As far as positioning is concerned, Dwek believes that the rotation to economically sensitive stocks will resume in the next few months.
“We try to think in terms of cyclicals and defensives rather than purely growth and value,” says Dwek. “There’s a lot of potential for catch up for cyclical sectors that will benefit from the reopening trade.” While not recommended by Dwek, the Vanguard Consumer Discretionary ETF is one example of a fund that tracks a sector with a cyclical tilt.
Dwek is particularly interested in “mega-trends that are going to be long-term secular winners” such as tech, healthcare, and ESG investments.
She also believes that office space and commercial real estate won’t be “as much of a loser” as people thought they’d be. A year ago many people thought we’d never return to offices, but “now we’re thinking please let us go back to the office. We’re not going to move away as much from offices as we would’ve thought a year ago.”
Schweitzer is also bullish overall. She says strong earnings for corporations should aid their credit spreads, and she is slightly overweight corporate credit.

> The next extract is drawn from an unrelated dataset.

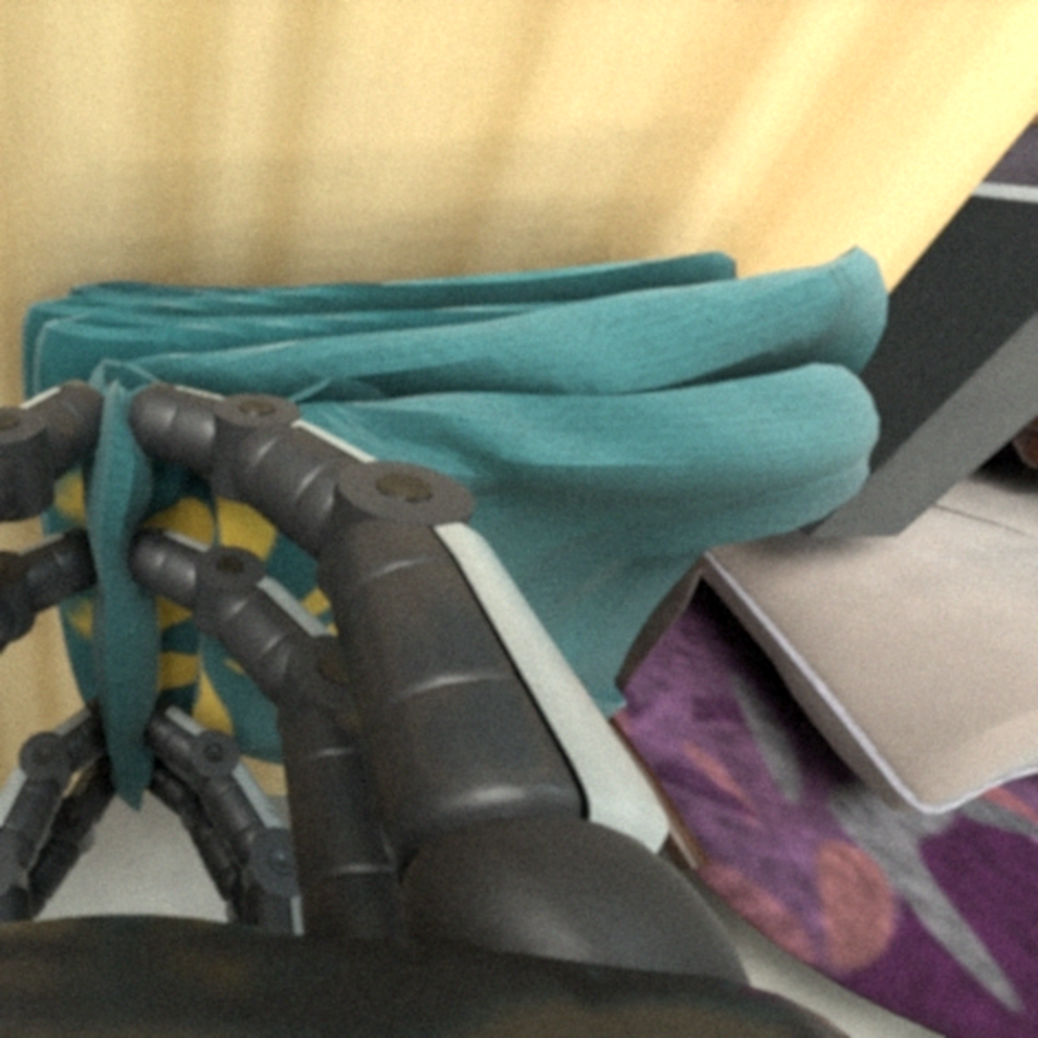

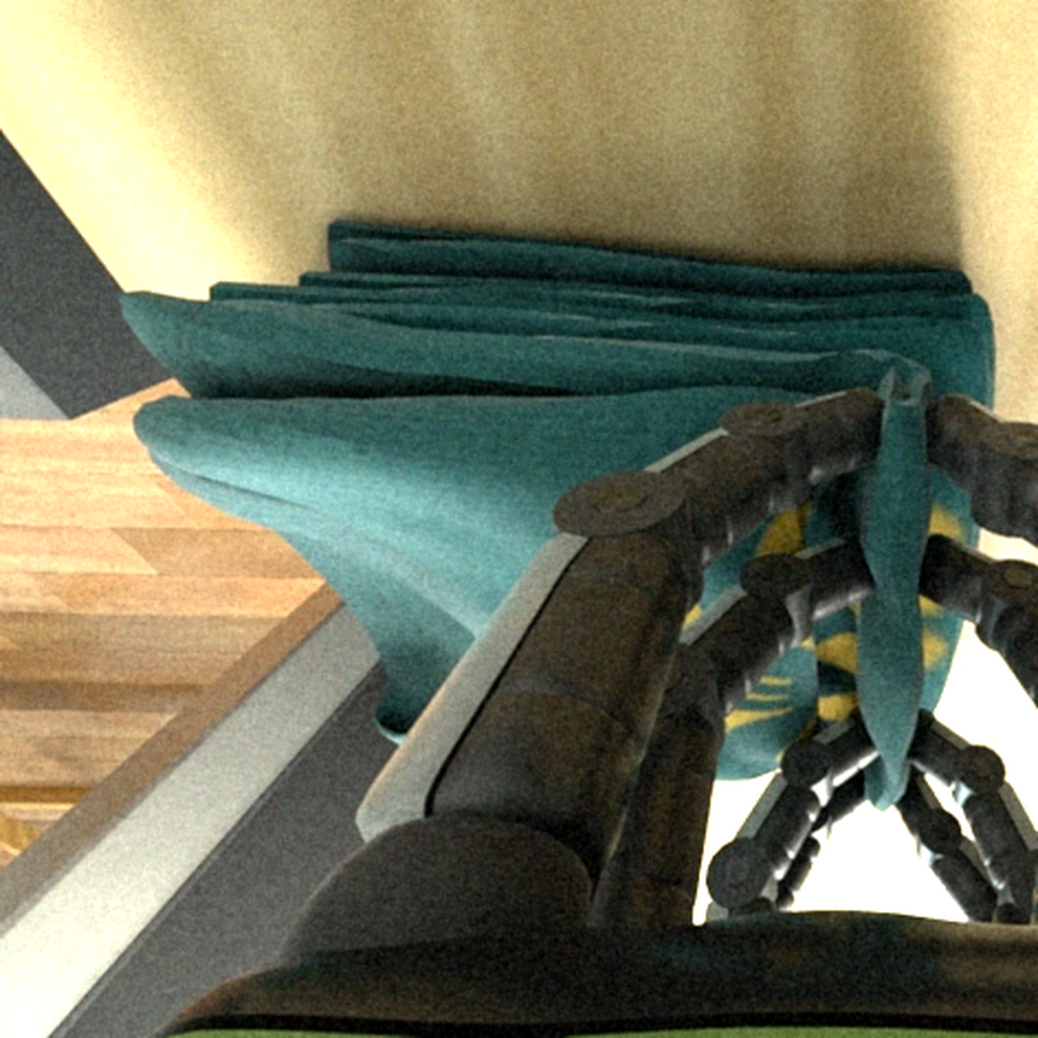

In addition, Schweitzer is overweight some corporate bonds, notably banks and insurance companies with higher rates.
Outside of the US, Schweitzer’s team is overweight on Mexico. She believes that as supply chains around the world are revamped and relocated, and as the US’ rivalry with China picks up, Mexico is an obvious choice to benefit from these trends. The iShares MSCI Mexico ETF tracks a broad range of the country’s stocks.
Schweitzer also expects the dollar to be under pressure later this year, which is why she favors non-US currencies. “We like non-dollar FX positions not tied to global growth,” Schweitzer says, warning that other countries haven’t recovered as quickly as the US has. “We need confirmation that the rest of the world’s growth is going to catch up to the US.”
“As far as investment opportunities for the rest of the world outside of the US,” says Schweitzer, “if they catch up, there’s some great opportunities.”